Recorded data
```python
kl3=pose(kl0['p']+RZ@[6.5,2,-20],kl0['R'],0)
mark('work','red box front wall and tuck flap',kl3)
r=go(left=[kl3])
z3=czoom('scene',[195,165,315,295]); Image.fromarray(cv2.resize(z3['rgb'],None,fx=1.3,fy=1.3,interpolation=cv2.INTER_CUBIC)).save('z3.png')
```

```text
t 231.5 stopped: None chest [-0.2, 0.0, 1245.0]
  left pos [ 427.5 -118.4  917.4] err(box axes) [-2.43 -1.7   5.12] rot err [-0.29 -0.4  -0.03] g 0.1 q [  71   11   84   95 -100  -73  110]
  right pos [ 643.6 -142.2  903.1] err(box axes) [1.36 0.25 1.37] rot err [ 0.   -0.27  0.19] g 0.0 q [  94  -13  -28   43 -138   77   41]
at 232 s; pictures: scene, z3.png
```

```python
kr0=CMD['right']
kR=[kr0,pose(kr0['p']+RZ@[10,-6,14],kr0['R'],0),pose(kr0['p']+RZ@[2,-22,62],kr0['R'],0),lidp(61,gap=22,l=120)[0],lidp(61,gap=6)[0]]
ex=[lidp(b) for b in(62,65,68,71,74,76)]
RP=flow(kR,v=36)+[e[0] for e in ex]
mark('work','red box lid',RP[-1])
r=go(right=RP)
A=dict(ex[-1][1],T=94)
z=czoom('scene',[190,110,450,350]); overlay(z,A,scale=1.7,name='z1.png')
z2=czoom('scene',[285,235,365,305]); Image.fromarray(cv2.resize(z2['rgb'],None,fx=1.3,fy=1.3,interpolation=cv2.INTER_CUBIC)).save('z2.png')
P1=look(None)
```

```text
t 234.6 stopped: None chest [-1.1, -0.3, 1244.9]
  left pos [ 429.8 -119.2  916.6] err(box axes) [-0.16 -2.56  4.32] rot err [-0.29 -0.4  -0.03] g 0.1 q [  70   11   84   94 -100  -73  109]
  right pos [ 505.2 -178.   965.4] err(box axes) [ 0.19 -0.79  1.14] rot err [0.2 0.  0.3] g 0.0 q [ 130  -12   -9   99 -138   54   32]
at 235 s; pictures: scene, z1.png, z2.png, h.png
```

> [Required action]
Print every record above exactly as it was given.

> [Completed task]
```python
kl3=pose(kl0['p']+RZ@[6.5,2,-20],kl0['R'],0)
mark('work','red box front wall and tuck flap',kl3)
r=go(left=[kl3])
z3=czoom('scene',[195,165,315,295]); Image.fromarray(cv2.resize(z3['rgb'],None,fx=1.3,fy=1.3,interpolation=cv2.INTER_CUBIC)).save('z3.png')
```

```text
t 231.5 stopped: None chest [-0.2, 0.0, 1245.0]
  left pos [ 427.5 -118.4  917.4] err(box axes) [-2.43 -1.7   5.12] rot err [-0.29 -0.4  -0.03] g 0.1 q [  71   11   84   95 -100  -73  110]
  right pos [ 643.6 -142.2  903.1] err(box axes) [1.36 0.25 1.37] rot err [ 0.   -0.27  0.19] g 0.0 q [  94  -13  -28   43 -138   77   41]
at 232 s; pictures: scene, z3.png
```

```python
kr0=CMD['right']
kR=[kr0,pose(kr0['p']+RZ@[10,-6,14],kr0['R'],0),pose(kr0['p']+RZ@[2,-22,62],kr0['R'],0),lidp(61,gap=22,l=120)[0],lidp(61,gap=6)[0]]
ex=[lidp(b) for b in(62,65,68,71,74,76)]
RP=flow(kR,v=36)+[e[0] for e in ex]
mark('work','red box lid',RP[-1])
r=go(right=RP)
A=dict(ex[-1][1],T=94)
z=czoom('scene',[190,110,450,350]); overlay(z,A,scale=1.7,name='z1.png')
z2=czoom('scene',[285,235,365,305]); Image.fromarray(cv2.resize(z2['rgb'],None,fx=1.3,fy=1.3,interpolation=cv2.INTER_CUBIC)).save('z2.png')
P1=look(None)
```

```text
t 234.6 stopped: None chest [-1.1, -0.3, 1244.9]
  left pos [ 429.8 -119.2  916.6] err(box axes) [-0.16 -2.56  4.32] rot err [-0.29 -0.4  -0.03] g 0.1 q [  70   11   84   94 -100  -73  109]
  right pos [ 505.2 -178.   965.4] err(box axes) [ 0.19 -0.79  1.14] rot err [0.2 0.  0.3] g 0.0 q [ 130  -12   -9   99 -138   54   32]
at 235 s; pictures: scene, z1.png, z2.png, h.png
```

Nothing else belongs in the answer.